Так вот для чего это лето стояло
в горле, как кость и вода:
ни утешеньем, ни счастьем не стало,
а благодарностью – да.
Ну вот и умер еще один человек, любивший меня.
И вроде бы сердце в крови,
но выйдешь из дома за хлебом, а там – длинноногие
дети,
и что им за дело до нашей счастливой любви?
И вдруг догадаешься ты, что жизнь вообще не про это.
Не про то, что кто-то умер, а кто-то нет,
не про то, что кто-то жив, а кто-то скудеет,
а про то, что всех заливает небесный свет,
никого особенно не жалеет.
– Ибо вся наша жизнь – это только погоня
за счастьем,
но счастья так много, что нам его не унести.
Выйдешь за хлебом – а жизнь пронеслась: «Это лето,
Настя.
Сердце мое разрывается на куски».
Мужчины уходят и женщины (почему-то),
а ты стоишь в коридоре и говоришь опять:
– В нежную зелень летнего раннего утра
хорошо начинать жить, хорошо начинать умирать…
Мать уходит, отец стареет, курит в дверях сигарету,
дети уходят, уходят на цыпках стихи…
А ты говоришь, стоя в дверях: – Это лето, лето…
Сердце мое разрывается на куски.
– А я тоже однажды катался на роликах (был я совсем
большой,
от большого ума и катался), но так пахли весной деревья, —
говорит мужичок под сорок, какой-то весь никакой:
– Я упал об асфальт с размаху. Ударился головой.
Теперь у меня – каждую ночь виденья.
– А зато у меня – когда в июле отключают горячую
воду, —
говорит сосед, водитель «газели», – а я возвращаюсь
с завода грязней собаки,
я беру обмылок «Ромашки» и тру ледяные руки.
И тогда у меня на руках проступают – знаки.
– А ко мне, – пишет русская женщина из Лондона,
сорока пяти лет, —
когда я лежала под капельницей на Каширке,
в серьезной больнице,
ко мне приходил триединый бог: дух, сын и отец,
но у них почему-то были красивые мусульманские
лица.
– А ко мне, – говорит последний, – когда мне было
семь или шесть, —
из-за снотворного (феназепама) ко мне приходили
мертвые и живые, а первым пришел белый полярный
медведь,
феназепам мне давали родители, очень меня любили.

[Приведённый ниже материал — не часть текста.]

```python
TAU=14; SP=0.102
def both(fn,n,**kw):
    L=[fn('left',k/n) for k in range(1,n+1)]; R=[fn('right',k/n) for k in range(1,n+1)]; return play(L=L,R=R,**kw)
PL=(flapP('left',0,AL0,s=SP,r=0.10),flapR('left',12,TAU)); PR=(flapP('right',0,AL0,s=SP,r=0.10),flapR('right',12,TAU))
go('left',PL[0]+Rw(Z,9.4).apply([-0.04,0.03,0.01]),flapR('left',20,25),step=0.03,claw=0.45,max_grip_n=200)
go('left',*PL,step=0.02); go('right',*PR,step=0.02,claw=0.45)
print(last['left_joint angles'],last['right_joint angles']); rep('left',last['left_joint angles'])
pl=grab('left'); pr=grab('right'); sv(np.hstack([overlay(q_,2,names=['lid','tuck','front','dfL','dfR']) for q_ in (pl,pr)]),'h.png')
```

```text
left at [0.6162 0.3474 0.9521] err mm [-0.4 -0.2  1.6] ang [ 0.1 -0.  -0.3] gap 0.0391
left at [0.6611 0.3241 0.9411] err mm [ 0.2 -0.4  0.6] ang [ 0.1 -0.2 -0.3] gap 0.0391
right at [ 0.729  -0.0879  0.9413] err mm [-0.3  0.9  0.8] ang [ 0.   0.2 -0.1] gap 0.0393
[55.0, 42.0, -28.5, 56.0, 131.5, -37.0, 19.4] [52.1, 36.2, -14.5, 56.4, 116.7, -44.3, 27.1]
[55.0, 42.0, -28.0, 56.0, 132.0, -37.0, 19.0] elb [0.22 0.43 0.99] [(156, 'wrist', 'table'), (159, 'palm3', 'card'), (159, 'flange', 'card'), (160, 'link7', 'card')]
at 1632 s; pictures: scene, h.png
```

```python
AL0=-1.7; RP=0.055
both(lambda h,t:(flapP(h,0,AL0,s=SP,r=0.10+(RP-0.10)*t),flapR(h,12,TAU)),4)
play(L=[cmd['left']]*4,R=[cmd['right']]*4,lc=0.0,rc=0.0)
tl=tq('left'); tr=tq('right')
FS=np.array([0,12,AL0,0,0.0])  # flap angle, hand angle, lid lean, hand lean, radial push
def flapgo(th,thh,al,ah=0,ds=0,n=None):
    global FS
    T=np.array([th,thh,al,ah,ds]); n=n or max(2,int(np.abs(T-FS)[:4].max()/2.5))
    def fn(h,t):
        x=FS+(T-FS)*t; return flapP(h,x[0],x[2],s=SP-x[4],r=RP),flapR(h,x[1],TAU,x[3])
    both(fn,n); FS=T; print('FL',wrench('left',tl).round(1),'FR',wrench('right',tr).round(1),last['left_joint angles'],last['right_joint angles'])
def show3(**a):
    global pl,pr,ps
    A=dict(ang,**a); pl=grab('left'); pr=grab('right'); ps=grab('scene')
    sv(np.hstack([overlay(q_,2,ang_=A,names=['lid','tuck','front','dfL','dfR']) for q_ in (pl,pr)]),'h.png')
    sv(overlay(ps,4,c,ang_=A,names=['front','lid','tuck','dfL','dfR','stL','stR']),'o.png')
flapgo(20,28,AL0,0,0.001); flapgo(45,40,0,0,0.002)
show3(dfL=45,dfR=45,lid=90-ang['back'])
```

…А вот я – никаких не вижу видений, мне нечего вам
рассказать,
всё, что есть у меня, – грубые шаткие рифмы,
и хотя я только свидетель, а не отчим тебе и не мать,
но я беру тебя (к примеру, последнего) на руки и кормлю
тебя крупной брусникой.
Потому что в конечном счете – в стихах должен быть
стол и стул,
чашка и миска, и много всякой еды, чтобы люди
попили-поели
и ушли от тебя навсегда, – продолжая слизывать с губ
изумленные крошки брусничного стихотворенья.
– Повторяй за мной: ты моя слабость.
– Ты моя слабость.
– Ты моя сладость.
– Ты моя сладость.
– Ты моя нежность.
– Ты моя нежность.
Она говорит, а я лежу как дурак и верю:
– Я сладость, я слабость, я нежность…
В нежную зелень раннего летнего утра
хорошо начинать жить, хорошо начинать умирать.
…первый камешек – родственник перламутра,
а второй деревянный, а третий – мать.
– А я-то думал: всё, что есть, отдам
за белый цвет, за глиняное детство, —
а сам не знал, какая мука там,
какие судороги, стыд какой, блаженство.